Portugalidades em movimento
Um ambicioso projeto da produtora/estúdio 'Sardinha em Lata' que enriquece esse universo tão pouco falado entre nós, a nossa animação portuguesa. Deveríamos declará-lo como um género à parte, mas fiquemos com as proezas, neste caso com “Os Demónios do Meu Avô”, a nossa primeira longa-metragem em stop-motion, arte resolvida com muita persistência (e paciência), aqui entendida com muita 'portugalidade'.
Mas vamos por partes, após a 'propaganda' do seu estilo, o espectador poderá entrar desiludido por um início computadorizado, onde somos acolhidos pela protagonista, Rosa (Victoria Guerra), uma citadina workaholic e deveras solitária (sem admitir tal), que decide partir em direção às suas raízes após a notícia da morte do seu avô, que a criou, e que gradualmente se afastou, e um descambar da sua 'aparente' e sonhada vida. De volta à ruralidade, tenta vender a casa albergante das suas memórias de infância, sem antes a tentar reconstruir e solucionar o problema de água existente no Vale de Sarronco - uma maldição segundo a crença dos habitantes e vizinhos do falecido parente, um agouro trazido por demónios e outras criaturas nefastas. Na transição da animação digital para o stop-motion (como uma espécie de salto a duas dimensões opostas - urbana e rural), o barro em abundância acrescenta uma rugosidade rústica e austeridade que posicionam aquele meio proto-transmontano numa espécie de falso-faroeste com caretos e parentescos.

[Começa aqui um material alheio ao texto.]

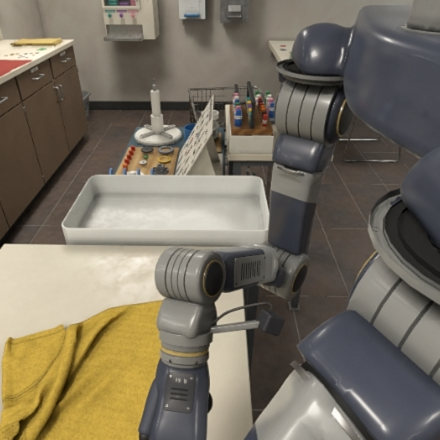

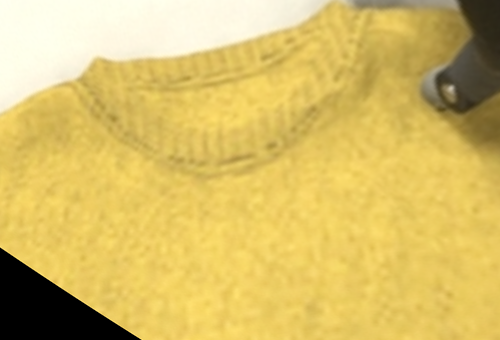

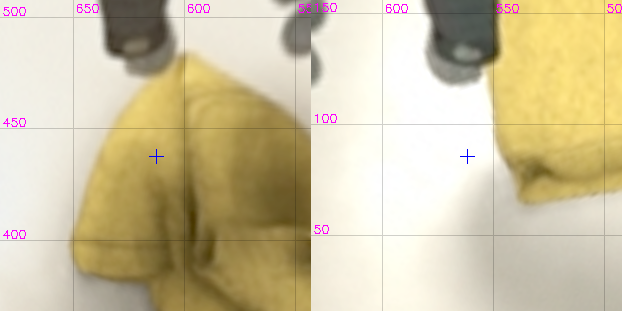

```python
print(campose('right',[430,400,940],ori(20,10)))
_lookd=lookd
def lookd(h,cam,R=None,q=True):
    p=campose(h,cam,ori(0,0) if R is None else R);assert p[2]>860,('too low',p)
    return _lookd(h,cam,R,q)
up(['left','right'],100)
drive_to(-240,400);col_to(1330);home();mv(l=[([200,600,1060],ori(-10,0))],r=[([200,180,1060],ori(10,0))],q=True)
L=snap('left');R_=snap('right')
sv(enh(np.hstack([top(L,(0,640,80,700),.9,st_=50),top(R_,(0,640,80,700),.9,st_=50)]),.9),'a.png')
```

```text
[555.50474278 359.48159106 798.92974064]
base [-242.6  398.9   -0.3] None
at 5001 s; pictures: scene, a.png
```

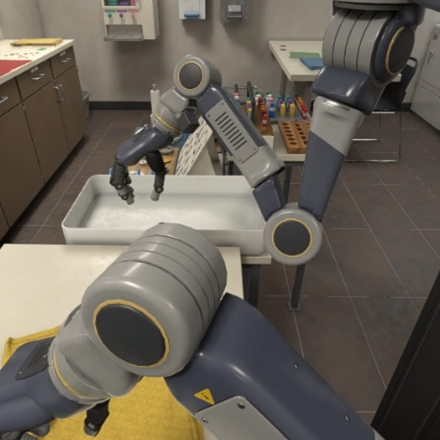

Digamos que é um estilo artesanal de inegável identidade portuguesa na sua alma, tradicionalmente guiado por essa identidade folclórica, cujas criaturas são abstrações dessas lendas oriundas de regiões remotas e do resquício pagão. De estética maneirista, aliando-se à sua sonoridade, desde o trabalho vocal dos atores até à banda sonora rompante composta pelo alarido folclórico dito transmontano, enraizado em gaitas-de-foles, bombos ou sanfonas (da autoria de Carlos Guerreiro e Manuel Riveiro, em colaboração com os Gaiteiros de Lisboa), que conectam a narrativa com a sua aura ancestral e fantástica, “Os Demónios do Meu Avô” é um mimo técnico (e não devendo limitá-lo a uma condescendência nacional) luso-fabulista para deleite do espectador. Já no seu argumento, a narrativa afasta-se da batida ternura imposta por uma Disney ou dos estúdios mainstream, aqui, a ambiguidade é o motor reconhecível, sem perdões epifânicos, de igual forma que nunca romantiza os habitantes rurais, retirando-os do estereótipo de 'humildade imperativa a seu estatuto precário', em voga desde regimes passados.
O grande senão da animação de Nuno Beato é a sua abstrata noção de tempo, difusa e empapada em um ritmo acelerado (também, convém afirmar os recursos da animação, dispendiosos aos diferentes níveis, humanos, monetários e produtivos). Nesse termo, “Nayola” de João Miguel Ribeiro joga em melhor posição.